The core concept is about replacing traumatic or bad memories of the past with better ones, custom-made to suit you. The aim is to heal and move ahead. But of course, this replacement cannot be without repercussions and is not fail-proof. Leaked Memory Syndrome or Nostalgia makes memories from the past worm through the replaced memories in flashes. And that is what kicks Vassanji's new story off.

Pretty obsessed with the concepts of AI merging with real-life in infinite capacities and the incredible, but scary, possibilities – thank you Black Mirror – we had a lot of questions for Vassanji. And this is what he had to say –

Jhinuk Sen (JS): When and how did you start writing? If you weren't an author, what would you have been?

MG Vassanji (MGV): Like most people, I started writing in school; except that I enjoyed it. At some point, when I was in Toronto I decided to write with purpose – to finish, publish, and write something else. I felt I had stories to tell, and if I didn't write them, they would be gone for good. 

Writing – any art – is not a career choice. It's a calling or an obsession. You can produce art if you sweep the streets or if you operate on brains, anything.

JS: How did the idea of Nostalgia come to you?

MGV: When you go away to another country – I went to Boston for my university and Toronto for a job – sometimes you feel, at least I felt, burdened by the past. You wish, sometimes, you could erase it and start afresh. It was just a whimsy; normally I believe memory is important for us to know what we are and grow from it. 

In any case, if you erase your memory, what could happen? You need a continuity, so you could replace it with a superficial, new one.

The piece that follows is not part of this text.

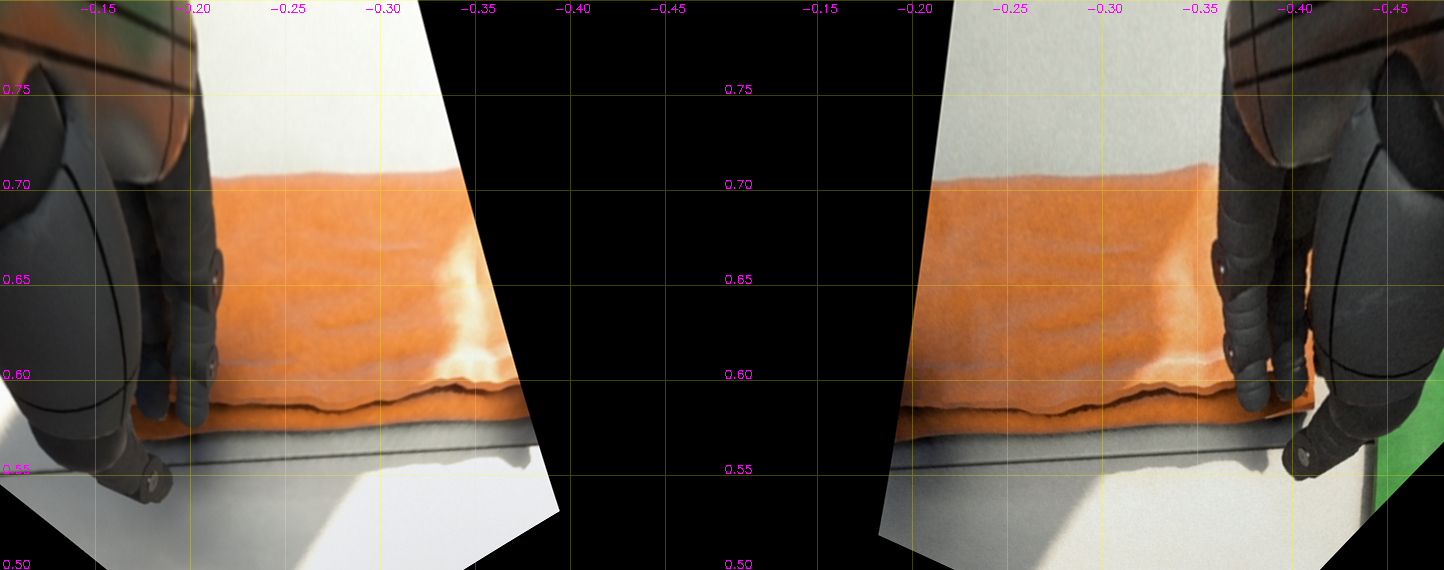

A custom-made one for the new you. This makes some sense when past memories are extremely traumatic, or as people live longer and longer – say 150 years. What to do with all that baggage from the past? Or, cosmetically, you are bored or fed up with your life. You could invent a new you. 

JS: Do you think memory, and nostalgia, is a problem for the human race?

MGV: Memory is what we have, makes us what we are. How can it be a problem?

JS: Black Mirror has an episode (The Entire History of Me) based on a time in the future where humans come equipped with a little device that allows them to look back at their memories. And the consequences are not pleasant. What would you think of a device like that? Should it be invented?

MGV: I don't know. All I know is that if something can be invented, it will be invented.

JS: Then there is also Eternal Sunshine of a Spotless Mind. Do you think human beings should be allowed to remove/alter memories?

MGV: It's already happening with traumatic memories. But so far there is no replacement, I think. You could have the feeling of trauma replaced by a pleasant sensation, I suppose, in some cases.

JS: The fact that memories are the only link to the past and explains why we are who we are – what is your opinion with respect to Nostalgia?

MGV: I think nostalgia as remembering pleasant aspects of the past is fun. It happens when friends get together, it enhances the bond. But obsession with the past should not impede your growth or learning. In my book, nostalgia is a syndrome, a medical condition.

In a world where many people have erased or clinically suppressed their past histories and replaced them with new identities, sometimes a bit of the suppressed past wiggles out like a worm into the consciousness, and like all such memories it begins to grow. That is the nostalgia of the book, and it threatens to wreck your consciousness. You need a memory doctor.

JS: Did you draw inspiration from any other works for Nostalgia?

MGV: No. This was an idea I had and I explored it. I thought, knowing the world we live in, that I could not be repeating what's already been done, because my world – in the book, as well as the actual one – is very much concerned with the politics or rich and poor.

In the book, only the rich parts of the world can afford the new technology or memory replacement and living longer. What happens to the poor parts of our globe, the “other”? We have refugees, terrorists, etc. And we build a wall to keep them out. That's also part of my novel.

JS: Who are your favourite authors?

MGV: I think you have favourite authors when you are a kid.

JS: What's next for MG Vassanji?

That's still a secret. But I am in Delhi finishing a novel.